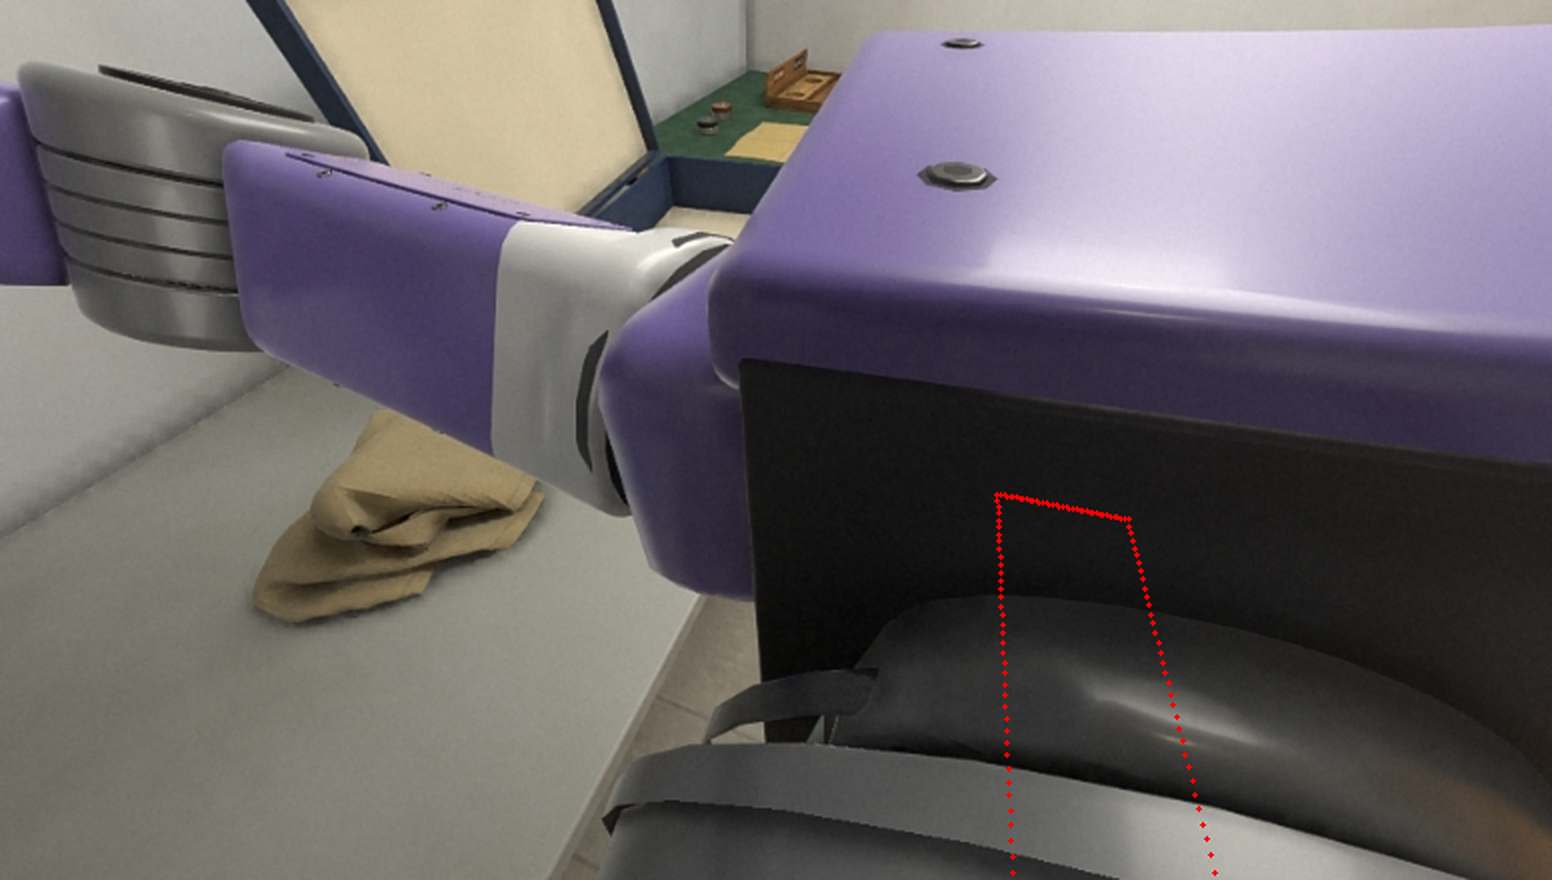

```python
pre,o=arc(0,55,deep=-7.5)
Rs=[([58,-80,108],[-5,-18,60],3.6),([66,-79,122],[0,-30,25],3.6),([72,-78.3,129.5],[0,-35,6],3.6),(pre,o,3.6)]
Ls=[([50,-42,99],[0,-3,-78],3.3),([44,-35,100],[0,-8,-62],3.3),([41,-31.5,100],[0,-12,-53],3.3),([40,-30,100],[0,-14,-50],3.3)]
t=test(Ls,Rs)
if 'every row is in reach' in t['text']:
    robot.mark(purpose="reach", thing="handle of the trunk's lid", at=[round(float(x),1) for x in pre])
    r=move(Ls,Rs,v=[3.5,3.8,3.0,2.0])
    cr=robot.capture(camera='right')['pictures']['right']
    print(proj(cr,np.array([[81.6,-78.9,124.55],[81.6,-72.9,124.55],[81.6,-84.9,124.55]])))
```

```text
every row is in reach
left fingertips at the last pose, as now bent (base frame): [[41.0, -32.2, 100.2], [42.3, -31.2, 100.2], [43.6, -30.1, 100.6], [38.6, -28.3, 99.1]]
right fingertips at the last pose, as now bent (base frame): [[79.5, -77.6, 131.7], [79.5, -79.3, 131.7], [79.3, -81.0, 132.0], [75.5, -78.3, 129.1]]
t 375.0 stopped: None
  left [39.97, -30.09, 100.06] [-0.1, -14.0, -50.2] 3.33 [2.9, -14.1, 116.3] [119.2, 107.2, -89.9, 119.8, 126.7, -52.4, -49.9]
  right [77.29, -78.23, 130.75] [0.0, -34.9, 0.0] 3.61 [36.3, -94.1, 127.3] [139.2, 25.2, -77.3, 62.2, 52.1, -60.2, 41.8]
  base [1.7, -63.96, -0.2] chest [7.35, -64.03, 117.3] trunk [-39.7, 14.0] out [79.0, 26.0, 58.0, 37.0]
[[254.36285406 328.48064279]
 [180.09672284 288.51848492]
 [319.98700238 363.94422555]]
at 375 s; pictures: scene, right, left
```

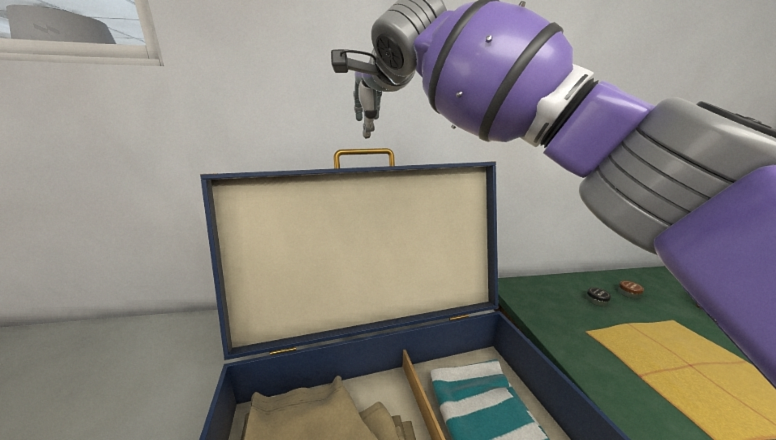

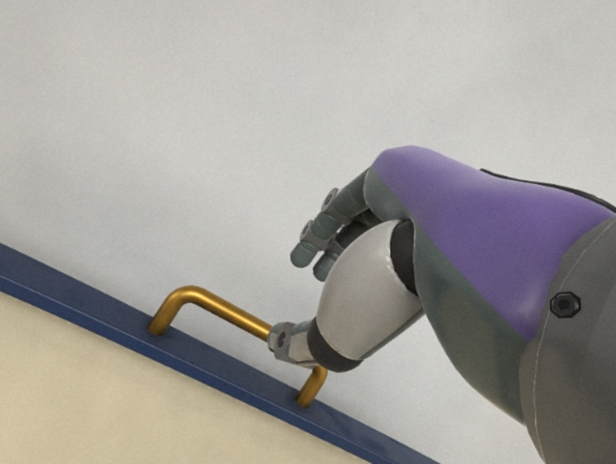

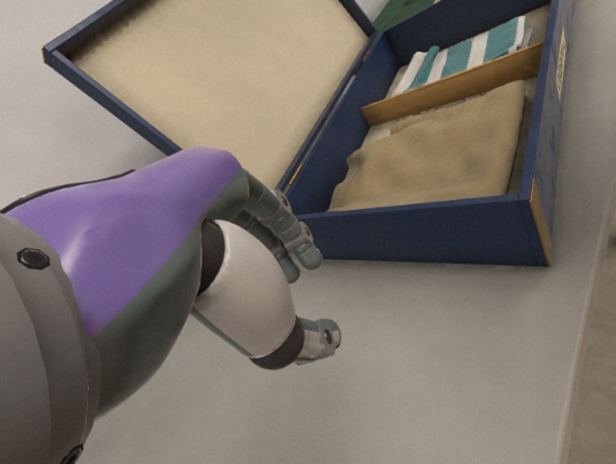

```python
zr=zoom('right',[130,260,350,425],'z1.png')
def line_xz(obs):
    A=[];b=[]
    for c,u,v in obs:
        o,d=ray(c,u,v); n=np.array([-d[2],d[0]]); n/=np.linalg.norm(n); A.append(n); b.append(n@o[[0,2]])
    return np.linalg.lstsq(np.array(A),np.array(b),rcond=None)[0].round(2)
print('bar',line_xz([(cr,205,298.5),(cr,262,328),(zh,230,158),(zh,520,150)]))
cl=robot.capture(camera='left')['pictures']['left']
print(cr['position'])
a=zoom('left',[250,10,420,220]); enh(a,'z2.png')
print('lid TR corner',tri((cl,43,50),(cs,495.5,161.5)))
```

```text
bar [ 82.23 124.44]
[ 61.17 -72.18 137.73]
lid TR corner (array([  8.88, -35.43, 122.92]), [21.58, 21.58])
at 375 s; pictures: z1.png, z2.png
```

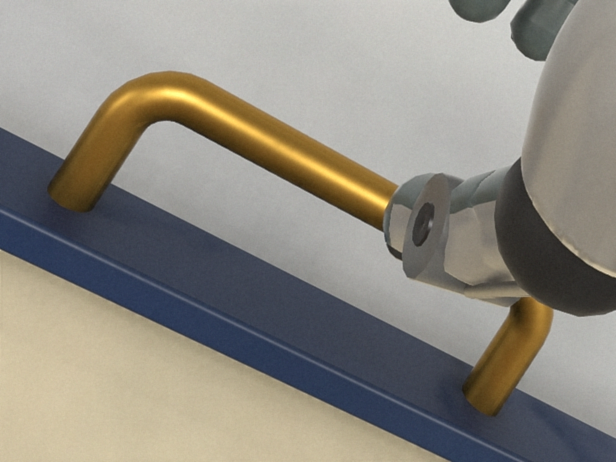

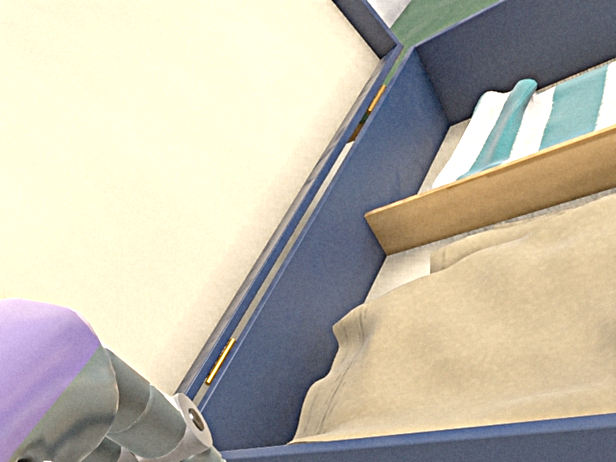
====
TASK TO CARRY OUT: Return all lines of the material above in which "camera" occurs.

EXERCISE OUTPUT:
    cr=robot.capture(camera='right')['pictures']['right']
cl=robot.capture(camera='left')['pictures']['left']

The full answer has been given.